We must shift the compass from competition to collaboration and the NHS can play a pivotal role in this, forging new links with health systems overseas, becoming a global force operating in philanthropic and commercial ways.
We should continue to attract health workers to the UK, for training and education purposes, with a view to them returning home to up-skill health workers in growing numbers. However, we must also respect the right of health workers that decide to migrate to the UK, who play a vital role in a global NHS that is open to learning from the world. In this way we can derive mutual benefits whilst respecting the spirit of international recruitment codes.

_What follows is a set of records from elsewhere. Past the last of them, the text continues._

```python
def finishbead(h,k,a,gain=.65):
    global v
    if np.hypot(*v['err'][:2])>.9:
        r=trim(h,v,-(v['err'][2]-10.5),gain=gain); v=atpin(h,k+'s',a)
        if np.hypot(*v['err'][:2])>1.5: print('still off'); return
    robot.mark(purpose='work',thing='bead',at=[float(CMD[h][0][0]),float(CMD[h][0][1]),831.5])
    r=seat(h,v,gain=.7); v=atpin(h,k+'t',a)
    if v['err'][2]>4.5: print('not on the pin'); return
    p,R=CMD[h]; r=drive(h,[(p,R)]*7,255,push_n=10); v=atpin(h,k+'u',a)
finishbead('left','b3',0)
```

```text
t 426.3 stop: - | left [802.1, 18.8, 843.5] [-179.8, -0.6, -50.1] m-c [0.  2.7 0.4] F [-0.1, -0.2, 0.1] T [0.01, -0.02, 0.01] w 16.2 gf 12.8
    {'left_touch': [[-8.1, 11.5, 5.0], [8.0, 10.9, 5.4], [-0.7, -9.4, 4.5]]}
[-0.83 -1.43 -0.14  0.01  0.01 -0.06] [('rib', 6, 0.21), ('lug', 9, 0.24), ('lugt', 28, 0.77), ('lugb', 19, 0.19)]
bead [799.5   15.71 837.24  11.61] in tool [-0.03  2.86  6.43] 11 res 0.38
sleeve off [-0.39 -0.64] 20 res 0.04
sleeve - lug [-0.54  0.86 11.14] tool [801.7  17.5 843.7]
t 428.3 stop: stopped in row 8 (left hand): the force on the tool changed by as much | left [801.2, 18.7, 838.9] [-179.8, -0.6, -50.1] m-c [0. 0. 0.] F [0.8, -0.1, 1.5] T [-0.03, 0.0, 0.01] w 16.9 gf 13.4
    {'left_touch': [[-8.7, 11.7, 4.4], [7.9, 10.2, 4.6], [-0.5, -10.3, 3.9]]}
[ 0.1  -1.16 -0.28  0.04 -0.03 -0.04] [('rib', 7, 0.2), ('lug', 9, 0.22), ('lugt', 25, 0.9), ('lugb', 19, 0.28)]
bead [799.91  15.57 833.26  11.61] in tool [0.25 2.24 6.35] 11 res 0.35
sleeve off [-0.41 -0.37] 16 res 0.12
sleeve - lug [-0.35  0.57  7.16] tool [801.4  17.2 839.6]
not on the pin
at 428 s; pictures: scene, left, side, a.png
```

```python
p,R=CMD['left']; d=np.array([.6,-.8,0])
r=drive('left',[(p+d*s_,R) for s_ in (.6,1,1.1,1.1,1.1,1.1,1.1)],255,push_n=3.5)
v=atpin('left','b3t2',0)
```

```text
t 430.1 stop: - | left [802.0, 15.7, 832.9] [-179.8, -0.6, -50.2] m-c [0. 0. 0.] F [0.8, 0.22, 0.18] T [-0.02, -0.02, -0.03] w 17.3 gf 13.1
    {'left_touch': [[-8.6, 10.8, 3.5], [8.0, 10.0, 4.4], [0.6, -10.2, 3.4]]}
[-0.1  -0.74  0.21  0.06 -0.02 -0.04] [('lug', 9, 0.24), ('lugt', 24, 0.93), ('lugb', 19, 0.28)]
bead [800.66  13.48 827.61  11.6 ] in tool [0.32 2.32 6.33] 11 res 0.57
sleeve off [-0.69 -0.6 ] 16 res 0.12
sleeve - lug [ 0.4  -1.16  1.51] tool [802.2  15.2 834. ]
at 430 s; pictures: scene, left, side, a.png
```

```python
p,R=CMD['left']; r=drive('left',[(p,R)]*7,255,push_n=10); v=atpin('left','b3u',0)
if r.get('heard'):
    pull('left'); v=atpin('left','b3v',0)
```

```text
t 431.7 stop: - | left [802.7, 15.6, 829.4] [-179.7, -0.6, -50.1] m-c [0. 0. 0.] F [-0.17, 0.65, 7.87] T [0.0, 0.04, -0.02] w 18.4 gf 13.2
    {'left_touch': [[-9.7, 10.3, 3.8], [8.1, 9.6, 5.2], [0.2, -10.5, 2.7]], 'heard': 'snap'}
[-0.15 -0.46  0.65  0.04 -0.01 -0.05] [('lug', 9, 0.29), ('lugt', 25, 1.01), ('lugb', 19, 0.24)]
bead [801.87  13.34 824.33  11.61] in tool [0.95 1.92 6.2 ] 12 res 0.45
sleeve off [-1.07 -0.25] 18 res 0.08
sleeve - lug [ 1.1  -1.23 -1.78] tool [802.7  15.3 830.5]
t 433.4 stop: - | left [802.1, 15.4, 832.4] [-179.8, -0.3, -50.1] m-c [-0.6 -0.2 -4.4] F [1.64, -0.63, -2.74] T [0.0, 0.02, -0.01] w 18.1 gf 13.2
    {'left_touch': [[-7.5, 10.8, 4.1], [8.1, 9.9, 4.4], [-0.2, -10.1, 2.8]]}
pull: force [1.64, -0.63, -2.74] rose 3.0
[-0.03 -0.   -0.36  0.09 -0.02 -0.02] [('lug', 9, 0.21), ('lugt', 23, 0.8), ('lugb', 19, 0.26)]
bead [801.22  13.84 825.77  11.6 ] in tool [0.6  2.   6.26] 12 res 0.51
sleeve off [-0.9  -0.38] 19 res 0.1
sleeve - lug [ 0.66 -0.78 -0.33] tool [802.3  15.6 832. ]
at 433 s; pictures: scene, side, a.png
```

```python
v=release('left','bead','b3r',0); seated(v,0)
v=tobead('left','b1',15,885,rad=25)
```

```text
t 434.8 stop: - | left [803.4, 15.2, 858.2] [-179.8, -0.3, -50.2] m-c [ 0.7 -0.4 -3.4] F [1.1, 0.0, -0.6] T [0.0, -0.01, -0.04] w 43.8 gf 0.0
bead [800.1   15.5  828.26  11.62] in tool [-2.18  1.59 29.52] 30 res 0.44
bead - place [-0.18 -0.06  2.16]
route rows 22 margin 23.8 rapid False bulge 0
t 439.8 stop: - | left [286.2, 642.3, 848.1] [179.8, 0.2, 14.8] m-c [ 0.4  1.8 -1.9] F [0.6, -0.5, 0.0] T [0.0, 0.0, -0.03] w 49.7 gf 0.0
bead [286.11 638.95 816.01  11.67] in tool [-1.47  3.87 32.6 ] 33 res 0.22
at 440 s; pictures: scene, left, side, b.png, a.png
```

Some of the foundation stones for this global NHS are in place.
My own charity, the Tropical Health and Education Trust (THET), has partnered with 130 NHS Trusts since 2011. Through funding from the Department for International Development (DFID) they have delivered training to over 84,000 health workers across 31 countries. Fascinatingly, and perhaps unexpectedly, the 2,000 staff who have delivered this training document countless examples of returning home fresh with new thinking that brings benefit to the NHS.
These initiatives lay the foundations for a global NHS, responsibly engaged with partners overseas, working in our mutual interests whilst respecting the spirit of international recruitment codes.
In April, the Department of Health and Social Care announced a global nursing partnership with Jamaica. This will see Jamaican nurses work in the NHS for 3 years to gain specialist skills – which they will then take back to the Jamaican health system. All in the hope that up-skilling nurses will not only strengthen the respective health systems and plug workforce gaps in the short term, but will build a workforce ready to receive new recruits when and if the time comes.
Elsewhere, there are growing commercial ties. King’s College Hospital has expanded their services to Saudi Arabia in a deal worth $200 million. As the Rt Hon Alistair Burt, Minister of State for the Middle East at the Foreign and Commonwealth Office and Minister of State at the Department for International Development, noted; ‘The UK public and private healthcare system is considered among the top in the world. We are extremely excited to expand British healthcare internationally’.
These initiatives lay the foundations for a global NHS, responsibly engaged with partners overseas, working in our mutual interests whilst respecting the spirit of international recruitment codes. This is why, on its 70th anniversary, THET is calling on the government to enshrine the global nature of the NHS in its constitution, a clause that will commit the NHS globally in ways which will benefit patients at home whilst also enhancing other countries’ abilities to build robust health systems. This, surely, is the right way to express the principles and values that have shaped the NHS in a way that is fit for today.
Our annual global health conference will explore this theme along with others at Imperial College London, 27th – 28th September 2018: www.thetconference.org
This piece was originally published on BioMed Central on the 20th July 2018.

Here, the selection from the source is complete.